= Dancewave =

Dance education organization

Dancewave is a dance education organization based in Brooklyn, New York City, with approximately 4000 youth and adult dancers. Founded in 1995 by Diane Jacobowitz, it offers both merit-based and need-based scholarship funding.

==History==

In 1995, Dancewave's founder Diane Jacobowitz, began hosting the Kids Cafe Festival. The festival produced works by and for children. As the Kids Cafe Festival grew in popularity, a youth dance company was established in 2001.

==The Dancewave Center==
In September 2017, Dancewave broke ground on its new location at 182 Fourth Avenue, Brooklyn. The 3,600-square-foot facility would be nearly triple the size of its old location at 45 Fourth Avenue. The $5.2 million project has received $4.8 million from New York City Council, the Mayor's Office through the New York City Department of Cultural Affairs (DCLA), and the Brooklyn Borough President's Office. The Studio Joseph's architectural design converts the current industrial space into a LEED-certified arts facility, with two dance studios that open to a performance space with the capacity for 100 occupants. The facility opened in June 2019.

==Dancewave School==
Dancewave offers year-round dance programming for youth and adults in a wide range of techniques and genres including Creative Movement, Ballet, Modern, Hip Hop, Barre Vida, Broadway Stars, Contemporary Jazz, and Zumba.

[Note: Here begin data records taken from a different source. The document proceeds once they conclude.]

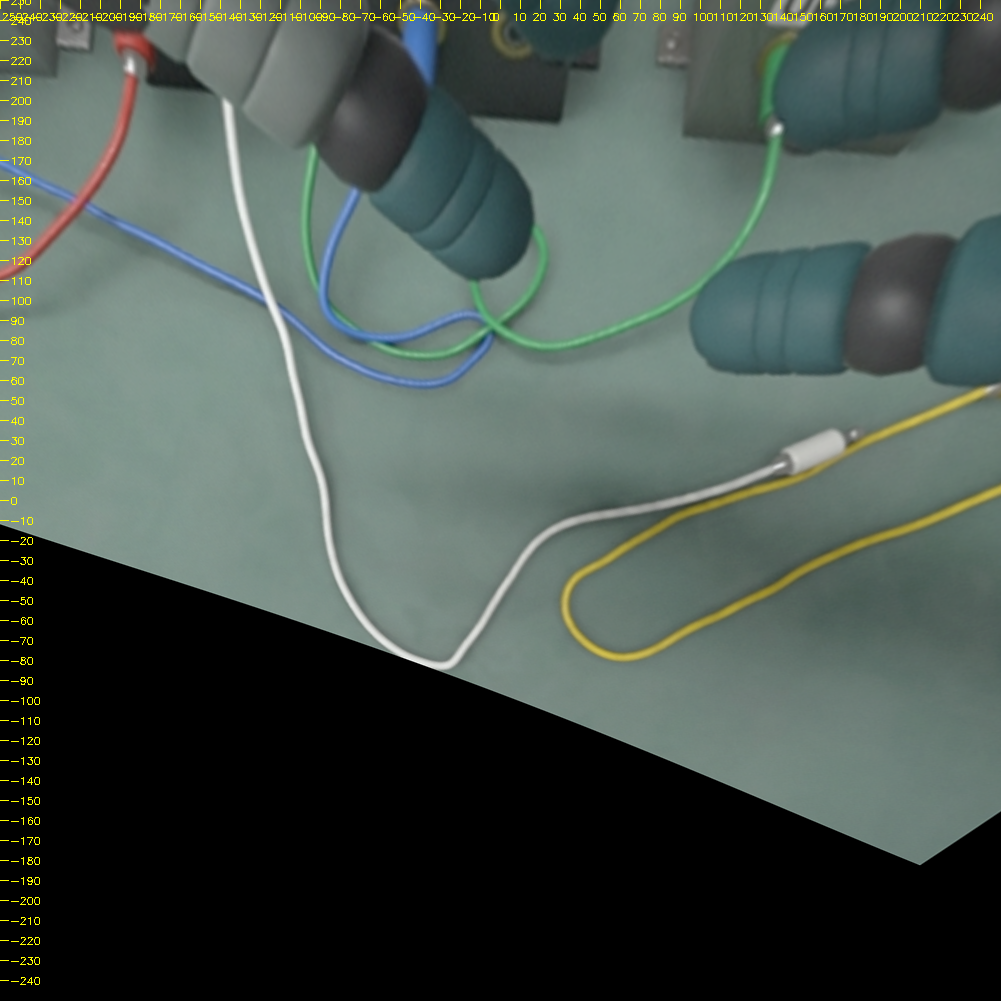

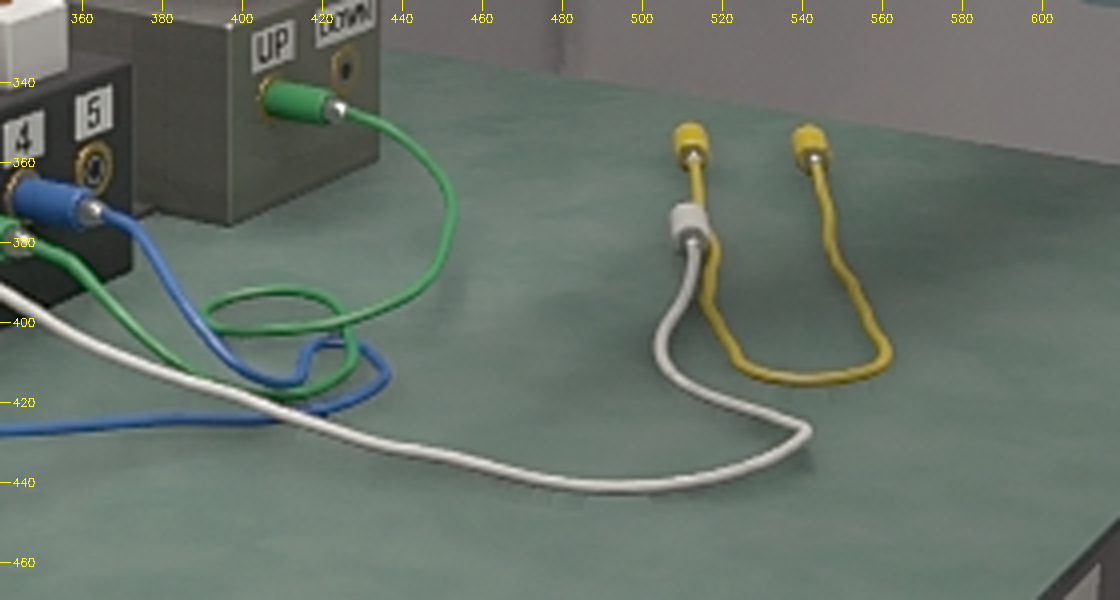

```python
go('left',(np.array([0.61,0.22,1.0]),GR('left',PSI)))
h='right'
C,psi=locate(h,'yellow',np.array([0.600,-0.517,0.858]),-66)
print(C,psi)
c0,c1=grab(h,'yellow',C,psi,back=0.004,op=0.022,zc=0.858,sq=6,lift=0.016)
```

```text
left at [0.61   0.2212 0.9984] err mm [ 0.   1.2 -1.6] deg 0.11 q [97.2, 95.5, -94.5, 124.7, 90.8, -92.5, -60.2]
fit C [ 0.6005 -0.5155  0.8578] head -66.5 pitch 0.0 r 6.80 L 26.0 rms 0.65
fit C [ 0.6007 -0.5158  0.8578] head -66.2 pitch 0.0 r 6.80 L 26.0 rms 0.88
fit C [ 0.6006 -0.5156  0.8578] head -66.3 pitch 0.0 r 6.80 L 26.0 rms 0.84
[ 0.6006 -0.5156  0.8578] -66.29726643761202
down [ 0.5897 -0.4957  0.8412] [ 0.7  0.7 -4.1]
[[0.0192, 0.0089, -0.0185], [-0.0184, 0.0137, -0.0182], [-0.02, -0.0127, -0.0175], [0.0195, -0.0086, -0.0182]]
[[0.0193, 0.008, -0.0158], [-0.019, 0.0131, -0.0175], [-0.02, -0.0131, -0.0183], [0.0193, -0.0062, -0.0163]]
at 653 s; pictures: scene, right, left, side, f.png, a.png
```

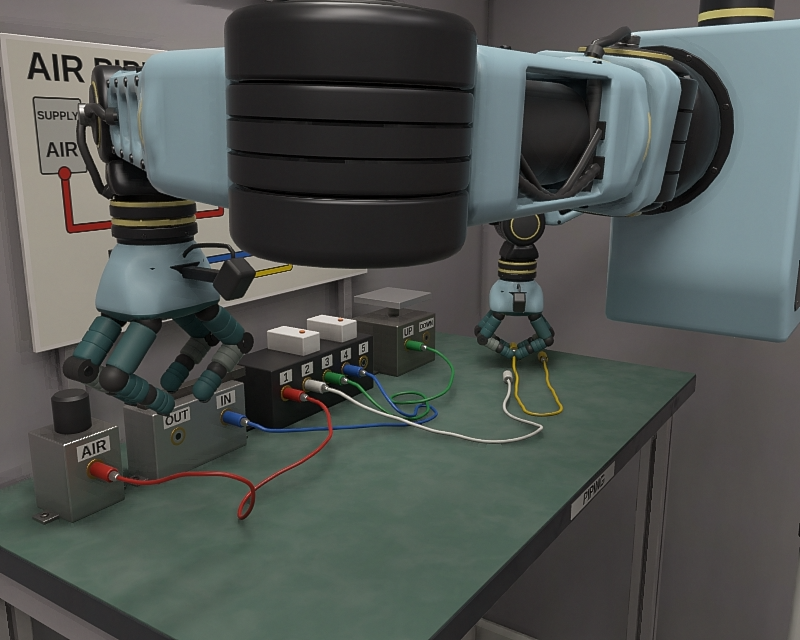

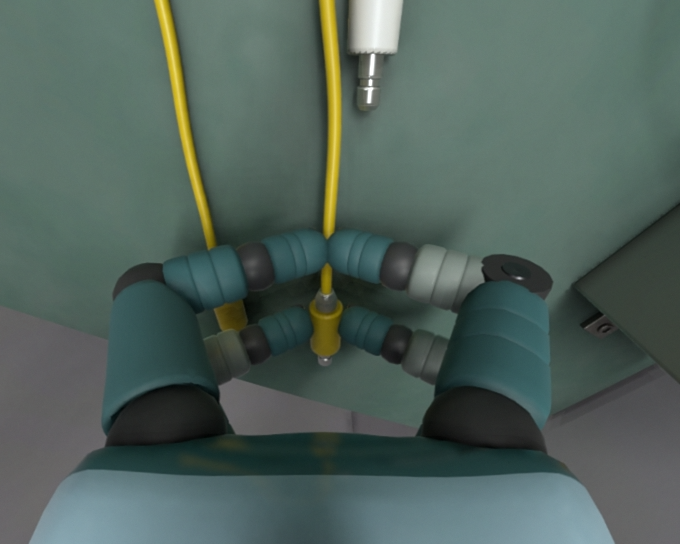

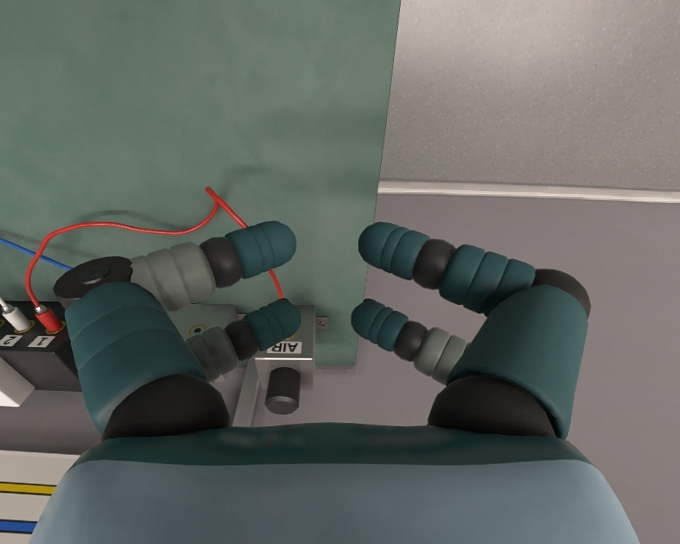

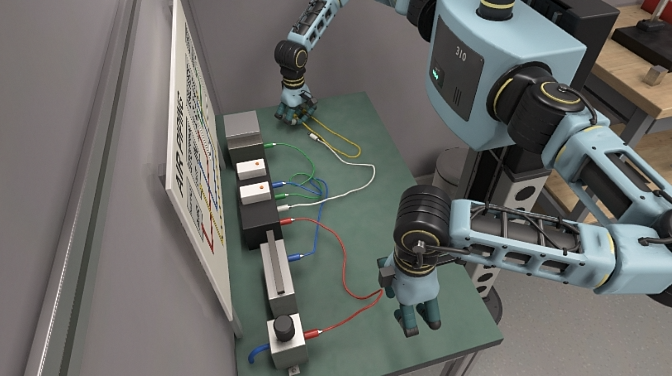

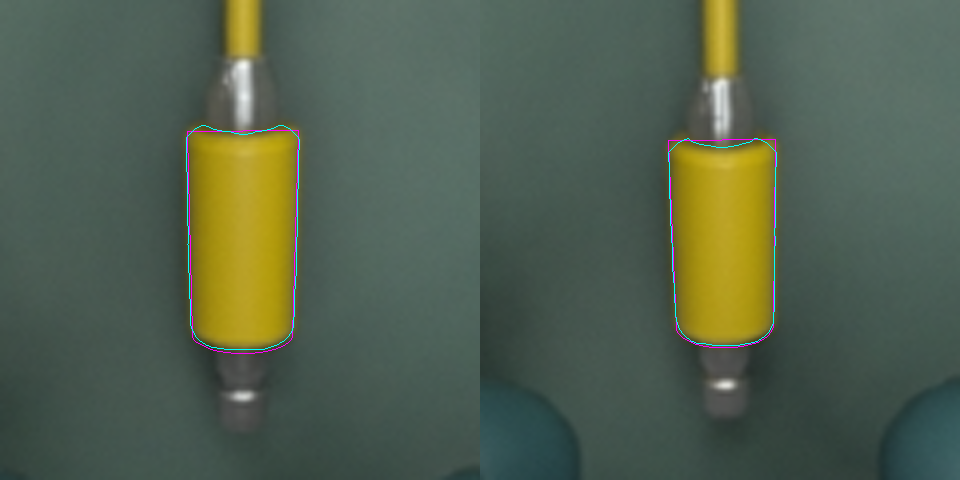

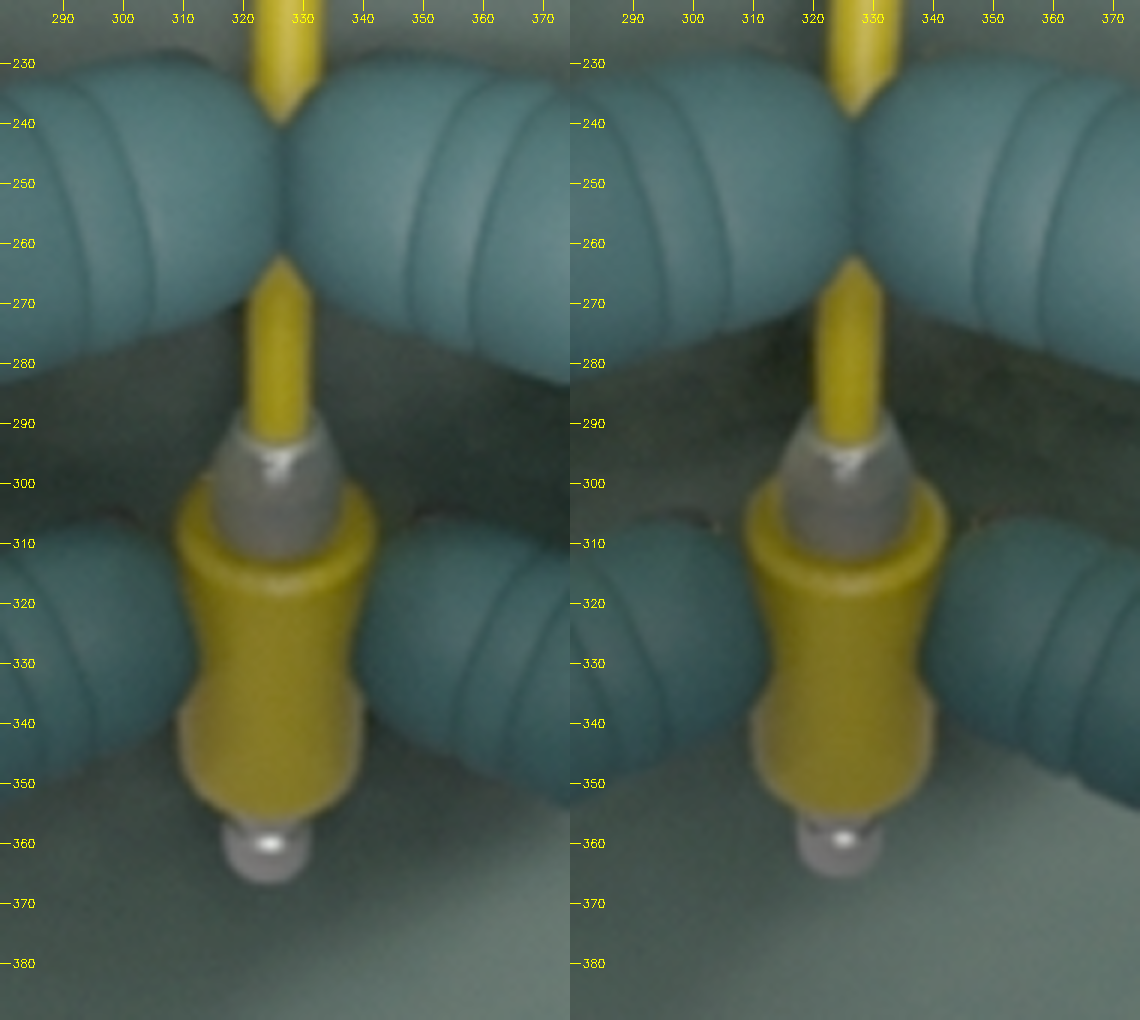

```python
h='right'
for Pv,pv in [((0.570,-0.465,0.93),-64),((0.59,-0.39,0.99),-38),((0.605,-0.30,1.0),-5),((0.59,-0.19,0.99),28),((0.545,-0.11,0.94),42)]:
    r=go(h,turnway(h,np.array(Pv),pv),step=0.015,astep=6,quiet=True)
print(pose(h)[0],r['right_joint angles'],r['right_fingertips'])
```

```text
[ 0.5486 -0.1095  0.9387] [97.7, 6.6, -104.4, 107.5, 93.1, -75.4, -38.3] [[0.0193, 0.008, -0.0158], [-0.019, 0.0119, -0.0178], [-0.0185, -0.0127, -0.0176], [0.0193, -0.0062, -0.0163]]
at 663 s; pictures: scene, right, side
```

==Dancewave Company Program==
The pre-professional Dancewave Company provides opportunities for young dancers, ages 7–18, to work with internationally acclaimed artists such as Paul Taylor, Twyla Tharp, Bill T. Jones, Garth Fagan, Mark Morris, Lar Lubovitch, and more. The Dancewave Company has been featured on PBS and the Jimmy Fallon Show and has numerous performance accolades including the Jacob's Pillow Dance Festival, and the 2010 Aberdeen International Youth Festival in Scotland.

In 2012 Dancewave launched Dancing Through College and Beyond, a free career and college readiness event for high school students offering classes, panels, auditions and scholarships.